People / Faculty

Lecturers

Keiko Yamanaka

Continuing Lecturer

Asian American and Asian Diaspora Studies

Gender & generation, transnational migration in Asia

Keiko_yamanaka_gsp393

Office:

524 Barrows

Contact:

Bio & Research Interests

I grew up in Japan, worked in Tokyo and came to the U. S. as a graduate student. I received my Ph.D. from Cornell University in social demography in 1987. In my dissertation, I pursued labor force participation of Asian American women using the 1980 US Census Data.

I started teaching in UC Berkeley as a lecturer in 1996 in the Asian American Studies of the Ethnic Studies Department. Since then, I have taught courses on Asian American family, gender and generation. In my AAS150, “Gender and Generation in Asian American Family,” students learn how Asian American families evolved throughout history in the face of many forms of exclusion and discrimination against them. Formation of families, the growth of the new generations and the development of sustainable communities are thus a testimony to the firm solidarity and strong wills of Asian immigrants who wish to take deep roots in the U. S.

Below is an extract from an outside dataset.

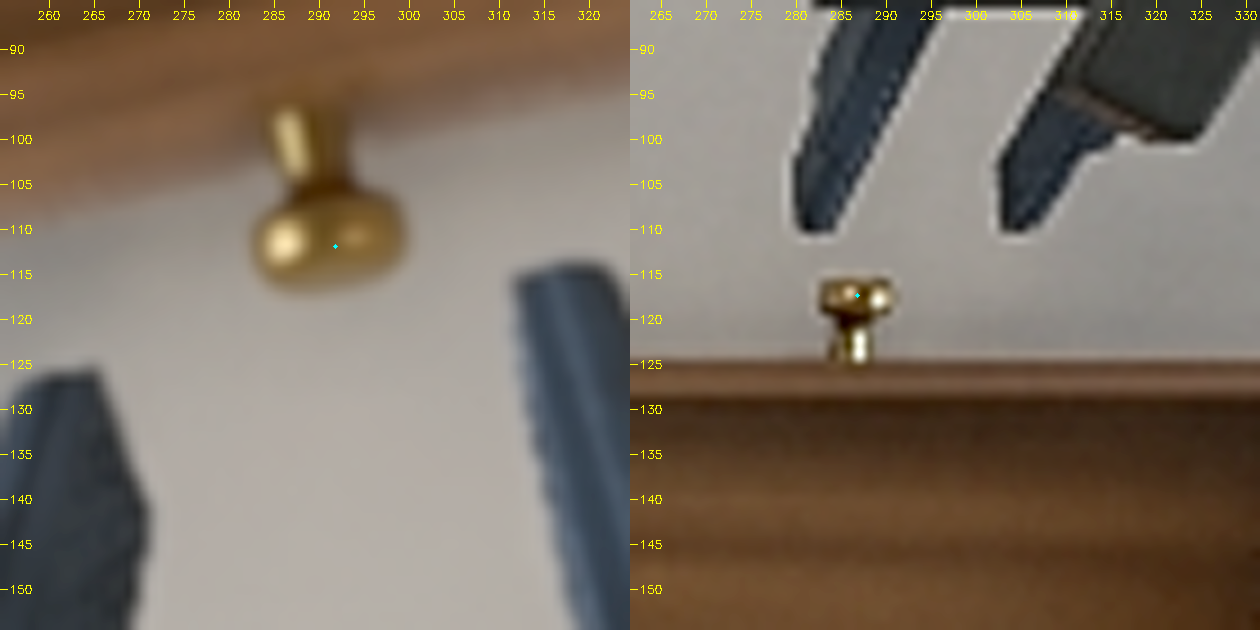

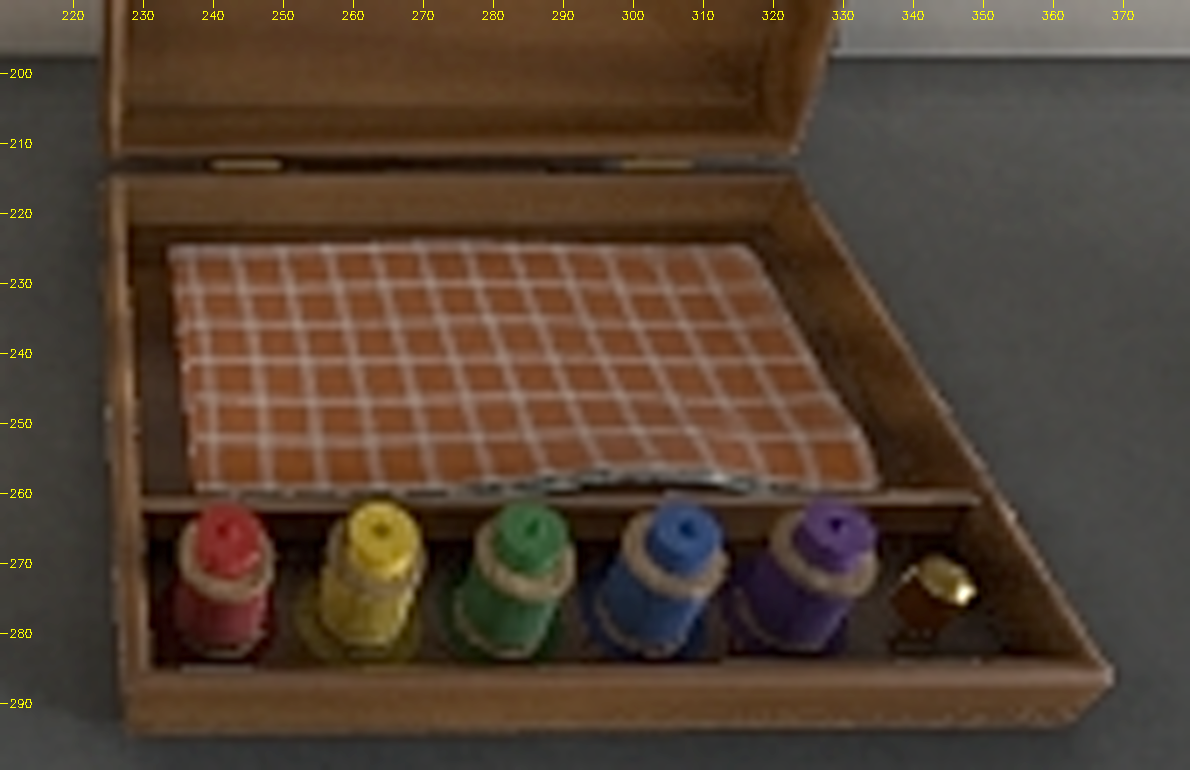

To understand how the history of Asian American immigration continues today in their personal and family lives, the students in this course conduct research on their family histories based on interviews and literature surveys. Their final papers submitted in the end of the semester are diverse and fascinating accounts of the “extraordinary” life histories of “ordinary” women and men immigrated from various Asian countries. Many of these papers are compiled into a volume titled, Biographies of Asian Immigrant Women and Men in America. By Fall 2019, I have accumulated sixteen volumes of the Biographies—a major trophy of my devotion to the course. They are catalogued and made available for your view in the Ethnic Studies Library (see below photos of the recent two volumes).

In research, I study international migration in Asia, mostly among sub-regions of East, Southeast and South Asia. Due to uneven economic development among them, more developed but labor-short countries, such as Japan, South Korea, Malaysia, Singapore and Taiwan, “import” labor from the less developed and labor-redundant countries, such as China, Indonesia, Philippines and many other neighbors. Over many years of research in Japan, South Korea, Nepal and the Philippines, I have studied immigration policies and employment conditions for migrants in the Asia’s labor-receiving countries. At the same time, I also documented the slow but steady development of immigrant families and communities in these countries. In my view, the context and process in which such development occurs in Asia are very similar to those that had happened to many groups of Asian immigrants in the U. S.

Therefore, based on my research since 2006 I have developed and taught courses on citizenship, immigration and multiculturalism in Asia in the Asian Studies of the International and Area Studies, now integrated into the Department of Global Studies. In my recent course, GS150Q “Immigration and Multiculturalism in Asia,” students learn how Asia is interconnected through an exchange of labor across different sub-regions and how such seemingly economic interactions among them lead to social and political transformations in both labor-sending and labor-receiving countries. It is a dynamic, historic process unfolding right now in the rapidly developing Asia (see below the photo cover of Window Over the Water: Migration in an East Asian Context, 2015, Berghahn Books, edited by David W. Haines, Keiko Yamanaka, and Shinji Yamashita).